Nonetheless, it’s with this attitude that they’ve built a musical future from the past. “There’s always a lot of great music,” Faris says, “but I suppose in the context of contemporary music, we are outsiders. The present is the least exciting period. The past, there’s loads of great stuff; thinking about the future is always exciting. But thinking about the present seems like the most boring thing in the world.”
Faris traces his cratedigging impulse back to an early dissatisfaction with readily available sounds. After a peripatetic childhood in a household awash with ’70s pop, the burgeoning illustrator made his stage debut at 16, playing a sort of quasi-punk school concert. “I performed with some other guys that’d been kicked out of their bands for not being good enough,” he recalls. “We did some ’60s R’n’B covers. I found the recording the other day actually, it’s pretty funny. I was singing double-speed over everything else, just because I was so into it.”

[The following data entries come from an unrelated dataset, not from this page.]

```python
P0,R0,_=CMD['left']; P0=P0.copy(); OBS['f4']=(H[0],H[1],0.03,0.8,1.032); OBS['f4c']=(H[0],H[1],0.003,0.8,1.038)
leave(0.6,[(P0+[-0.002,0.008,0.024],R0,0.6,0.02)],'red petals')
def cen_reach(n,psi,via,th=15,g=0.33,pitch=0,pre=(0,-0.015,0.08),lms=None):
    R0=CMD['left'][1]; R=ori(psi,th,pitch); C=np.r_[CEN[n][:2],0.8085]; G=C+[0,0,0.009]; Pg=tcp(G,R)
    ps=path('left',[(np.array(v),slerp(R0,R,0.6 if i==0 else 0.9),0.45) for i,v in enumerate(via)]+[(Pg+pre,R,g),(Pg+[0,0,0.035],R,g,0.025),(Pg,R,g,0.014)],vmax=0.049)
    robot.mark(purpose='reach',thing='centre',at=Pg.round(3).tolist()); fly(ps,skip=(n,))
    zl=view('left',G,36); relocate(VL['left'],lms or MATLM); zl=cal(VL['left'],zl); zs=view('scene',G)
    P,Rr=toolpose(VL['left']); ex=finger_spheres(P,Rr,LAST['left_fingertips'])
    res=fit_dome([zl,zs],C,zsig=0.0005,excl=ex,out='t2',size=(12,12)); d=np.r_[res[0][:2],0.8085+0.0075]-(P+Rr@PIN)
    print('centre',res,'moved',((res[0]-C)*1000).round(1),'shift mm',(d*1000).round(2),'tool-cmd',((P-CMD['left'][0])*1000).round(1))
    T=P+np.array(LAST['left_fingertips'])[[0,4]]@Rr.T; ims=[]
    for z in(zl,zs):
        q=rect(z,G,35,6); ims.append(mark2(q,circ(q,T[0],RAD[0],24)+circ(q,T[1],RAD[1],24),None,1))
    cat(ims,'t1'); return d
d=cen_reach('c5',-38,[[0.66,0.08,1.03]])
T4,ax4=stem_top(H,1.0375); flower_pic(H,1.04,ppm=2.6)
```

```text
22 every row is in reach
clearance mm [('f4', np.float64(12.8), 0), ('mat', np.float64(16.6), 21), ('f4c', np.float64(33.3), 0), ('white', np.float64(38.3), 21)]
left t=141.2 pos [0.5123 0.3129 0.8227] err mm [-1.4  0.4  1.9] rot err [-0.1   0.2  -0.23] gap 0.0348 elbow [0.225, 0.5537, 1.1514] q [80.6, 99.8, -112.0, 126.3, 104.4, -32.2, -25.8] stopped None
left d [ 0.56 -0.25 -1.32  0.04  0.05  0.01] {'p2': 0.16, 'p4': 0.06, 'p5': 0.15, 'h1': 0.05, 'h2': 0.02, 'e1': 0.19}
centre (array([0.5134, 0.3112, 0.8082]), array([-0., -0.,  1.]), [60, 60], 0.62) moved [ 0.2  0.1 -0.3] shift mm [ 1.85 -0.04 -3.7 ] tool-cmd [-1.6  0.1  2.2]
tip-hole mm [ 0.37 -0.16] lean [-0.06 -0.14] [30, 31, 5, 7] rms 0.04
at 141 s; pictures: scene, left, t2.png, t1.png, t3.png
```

What were their musical fantasies? “My rock star idols were always more likely to wear lab coats and glasses than leather jackets,” offers Tom, perched forward on the sofa. “People like Delia Derbyshire and the Radiophonic Workshop were way more of an inspiration than any kind of rock band.”
“When I was younger, I thought to be in a band you had to have years of musical training,” continues Faris, “but when I got into music that involved hammering away at a guitar, I realised that spirit, energy and intensity are what matters. That’s when I lost interest in [fame]. All the other stuff can follow. When you discover that kind of thing, you get so excited that everything else turns kind of grey.”
Luminous, then, feels aptly titled: that ambiguous glow representing one passion replacing another. But for now, as The Horrors congregate in the Hospital Club corridor, the record’s as far out of mind as garage-rock, eyeliner and the adolescent vagaries of fashion. Well, sort of. “Is that a new leather jacket?” asks Rhyss, flicking Faris’s shoulder. “How many have you got now?” “Oh, about 15”, Faris grins, pulling out his Percy Pigs. There’s a hush as The Horrors stand awkwardly, trapped between the future and past. “Doors opening,” declares a computerised female voice. It’s pretty hard to dispute.